The premise is simple:
Instead of using the direct link to content when you share it, you create a Sniply link that sends your visitor to the destination through Sniply.
When the visitor arrives at the destination—whether it’s Time magazine’s website or a WordPress blog—they will see a banner for your website, product, or service on that website.
It really doesn’t matter which site it is (with a few exceptions). Whether it’s Rolling Stone or The New York Times, the visitor will see your ad on it.
Such a wild concept provokes all sorts of questions about its legitimacy and effectiveness, so let’s dive in and get to the bottom of this strange thing called Sniply.
How Sniply Works
- There are a few ways to create Sniply links. You must first visit their website and create an account (free account allows you up to 1000 clicks per month), where you can see how Sniply works and create your message.
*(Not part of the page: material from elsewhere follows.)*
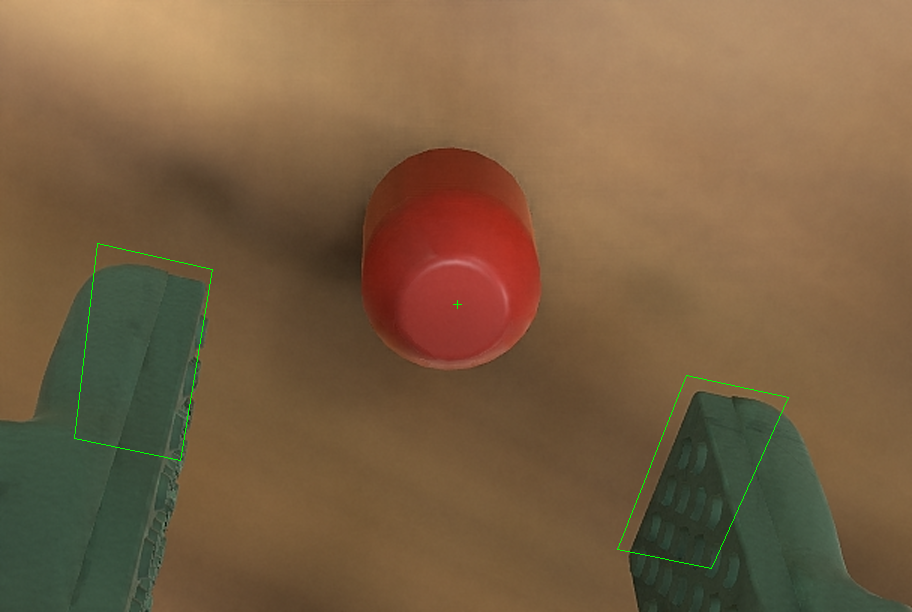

- Once you’ve created your account, you have the option to install a browser extension. Let’s say you’re using Google Chrome.
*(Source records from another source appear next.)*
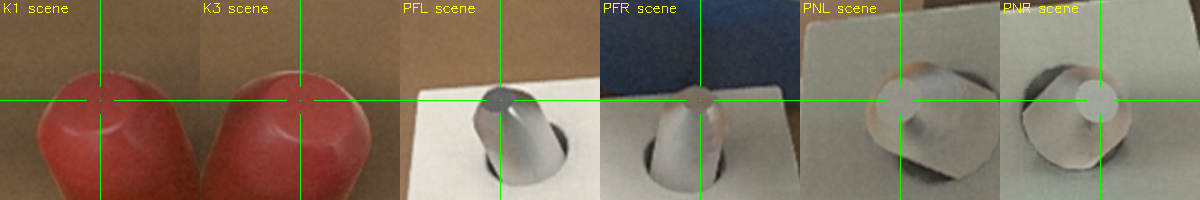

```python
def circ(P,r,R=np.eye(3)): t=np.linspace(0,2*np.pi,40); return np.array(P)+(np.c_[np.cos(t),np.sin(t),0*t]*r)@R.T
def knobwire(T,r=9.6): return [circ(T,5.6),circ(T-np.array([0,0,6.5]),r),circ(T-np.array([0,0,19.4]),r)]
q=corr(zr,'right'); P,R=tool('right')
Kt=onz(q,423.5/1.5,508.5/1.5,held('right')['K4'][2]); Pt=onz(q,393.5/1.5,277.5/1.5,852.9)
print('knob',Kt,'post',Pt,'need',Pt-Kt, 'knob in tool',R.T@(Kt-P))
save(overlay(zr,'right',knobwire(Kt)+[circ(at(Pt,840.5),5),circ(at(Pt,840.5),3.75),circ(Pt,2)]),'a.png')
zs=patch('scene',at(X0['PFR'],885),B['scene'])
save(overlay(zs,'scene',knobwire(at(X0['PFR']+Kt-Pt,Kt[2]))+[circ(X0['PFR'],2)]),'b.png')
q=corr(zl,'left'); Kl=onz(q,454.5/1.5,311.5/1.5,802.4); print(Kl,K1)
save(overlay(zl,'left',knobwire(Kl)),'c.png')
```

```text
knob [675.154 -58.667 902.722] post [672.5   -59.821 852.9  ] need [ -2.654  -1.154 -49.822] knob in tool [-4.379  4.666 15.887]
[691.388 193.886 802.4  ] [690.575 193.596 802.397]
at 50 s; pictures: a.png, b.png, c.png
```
- First, you find an external link (i.e., not from your own website) that you want to share with your social media fans and followers. From that page, you click on the blue Sniply button in the Chrome toolbar or visit your Sniply dashboard to drop the link and create your Sniply.
- If you’re using the Chrome extension, a box pops up to create a customized banner or form that will appear on this page. You create a call to action and a link for your CTA. It then gives you a special shortened Sniply link that you will use when you share the site’s content.
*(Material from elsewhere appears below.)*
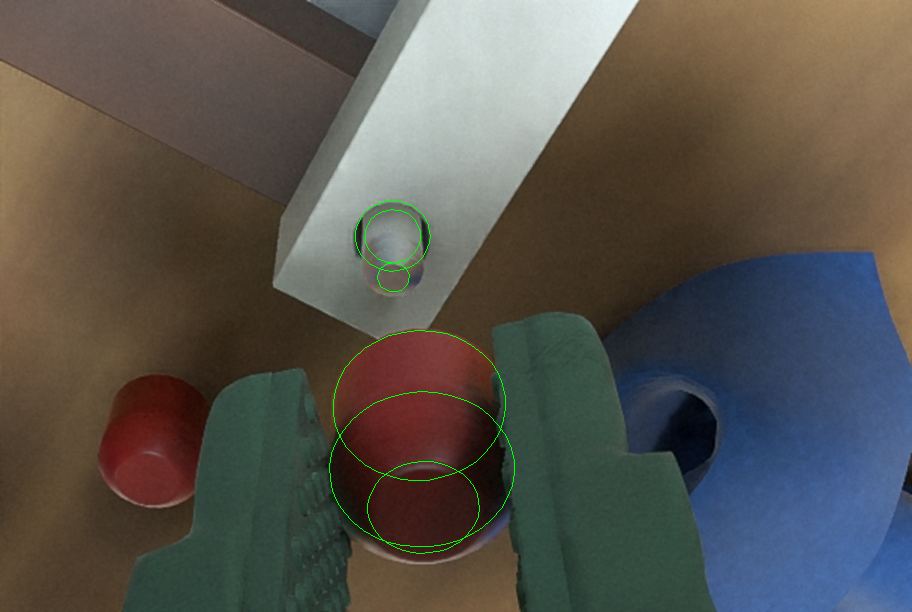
- The Sniply is easily modified for a wide variety of purposes. If you have a paid account, you can even create a survey question with a form for people to enter their answer to a question.
- The latest Sniply we created was from Entrepreneur.com, and you can view it here. Note how our message and branding are along the bottom of the page.
Ideas for Using Sniply
If you create Sniply links from YouTube videos, it will play the YouTube video, and then return the visitor to your site when the video is finished.
You can create permanent Sniply links for all outbound links on your website so no matter where someone goes when they leave your site, a call-to-action follows them.
It also does A/B testing so you can test your color buttons or your copywriting messages (requires a paid account), and it uses honest SEO, which means, using “canonical headers,” the search engines will always credit the original site to which you’re linking, not your Sniply url.
Sniply defends their technology this way:
Without Sniply, distributors are expected to distribute content for free, with no benefits to the distributors whatsoever. Imagine a company with a team of volunteer salespeople—that’s what the industry has been like for a long time. Sniply provides the opportunity for distributors to be rewarded for their work, which leads to more sharing and a healthier ecosystem overall.
Of course, any powerful tool can be misused for evil purposes. Theoretically, a less-than-virtuous marketer could intentionally create their banner to look like it belongs to the site that they’re targeting, and then pull a bait and switch on the visitor.
Don’t do that.
Frankly, there’s no reason to do it. Sniply already works really well when used the way its creators intended.
Why Wouldn’t You Try This New Approach?
Sniply isn’t some underground tool that only shady marketers use. Entrepreneur.com loves it too. If you use it responsibly, there’s no reason you shouldn’t love it too.